Sort of like a car using a ferry.

[–] hopesdead@startrek.website 2 points 1 week ago* (last edited 1 week ago) (3 children)

Yeah, if you go back and watch the video I posted on YouTube, the welcome message that plays when you’re in line specifically says shuttle. It would’ve made more sense if they were runabouts but there’s no evidence that runabouts are even used during the period of Picard season 3.

Based on what I can remember from DS9, runabouts are faster and generally used for longer trips.

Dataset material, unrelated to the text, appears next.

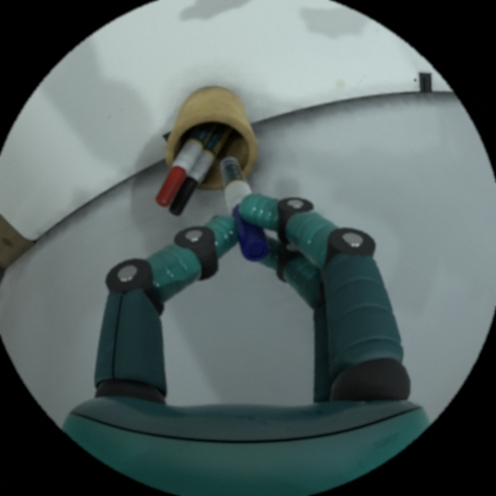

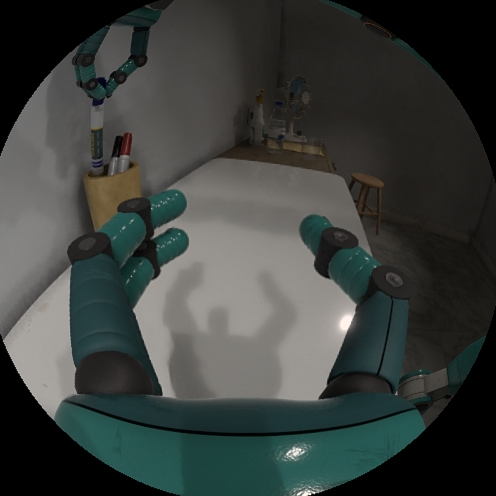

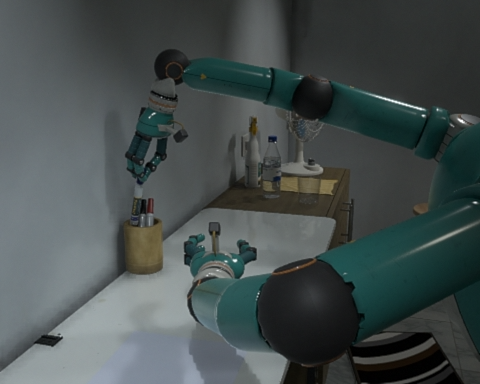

EDIT: Is the Federation even adhering to the warp five speed limit anymore? I know it doesn’t get addressed after “Force of Nature”, but is there anything suggesting that the speed limit has been dropped completely by the 25th century?

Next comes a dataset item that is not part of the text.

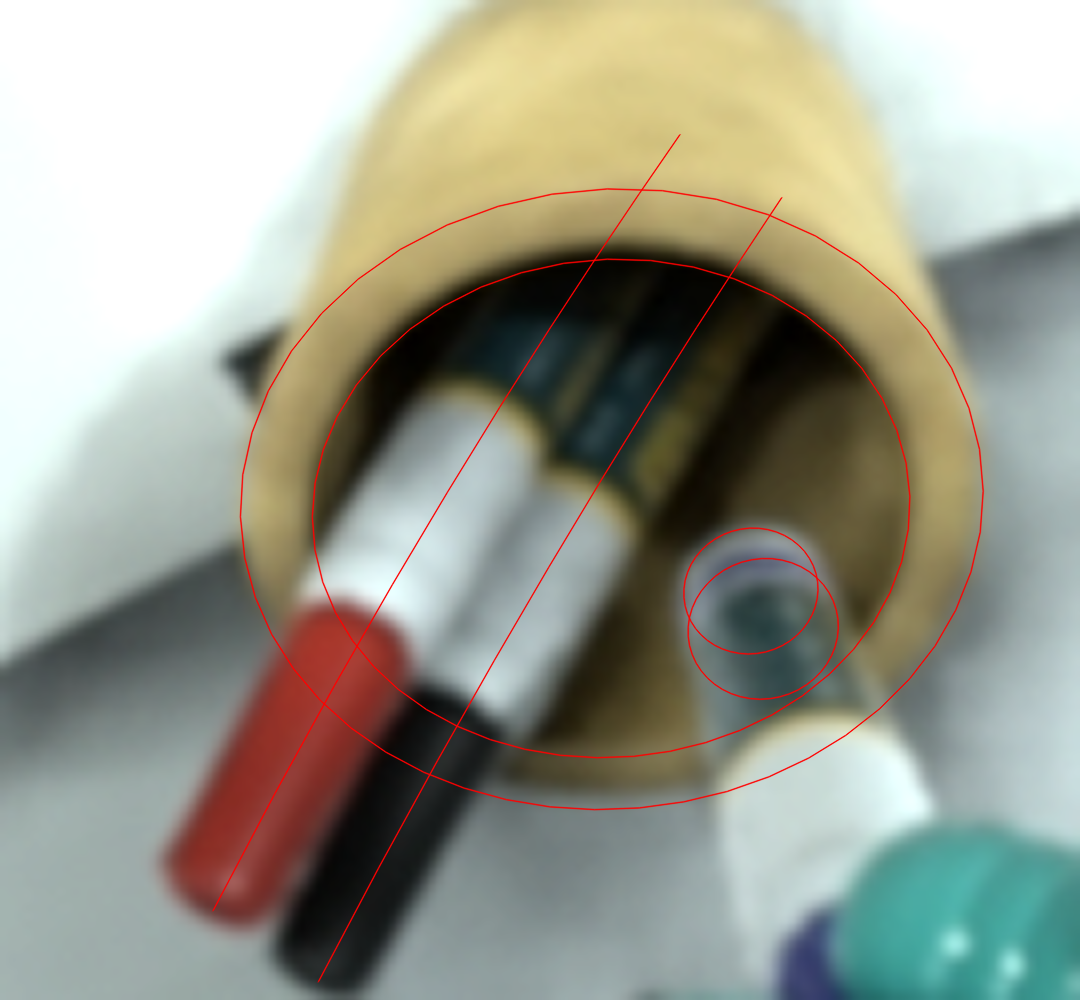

EDIT 2: The site I linked says 28.19 days.

[–] T156@lemmy.world 1 points 8 hours ago

EDIT: Is the Federation even adhering to the warp five speed limit anymore? I know it doesn’t get addressed after “Force of Nature”, but is there anything suggesting that the speed limit has been dropped completely by the 25th century?

Nothing explicit, though there's behind-the-scenes materials. The nacelles on the Intrepid-class were designed to mitigate that for example, but that never made it on-screen.

On-screen, we just know that warp engines didn't significantly change, and that the Enterprise was able to exceed those speeds after a bit, so it was presumably fixed behind the scenes.

[–] ValueSubtracted@startrek.website 6 points 1 week ago (2 children)

I think the word "shuttle" could plausibly be applied to long-range, low-capacity transports - maybe even something as large as the USS Raven.

Is the Federation even adhering to the warp five speed limit anymore?

I just assume they've fixed that issue.

[–] data1701d@startrek.website 2 points 12 hours ago

I mean, today, we use shuttle pretty broadly, to refer to anything from buses to a space vehicle that went to the ISS.

Not everyone works in Starfleet, so civilians might have a different definition of shuttle.

[–] qantravon@startrek.website 3 points 4 days ago

Yeah, I think in terms of a regularly scheduled passenger transport, something like a runabout or even larger could be considered a "shuttle" by civilian standards.

[–] kieron115@startrek.website 4 points 1 week ago* (last edited 1 week ago)

Voyager's "variable geometry pylons" were designed to allow greater than warp 5 travel without the damage to subspace. It's also entirely possible that Starfleet adapted the borg technology from the Delta Flyer to increase the travel speed of shuttles. The warp scale is logarithmic so even a fraction of a point increase can shave significant portions of time off a trip.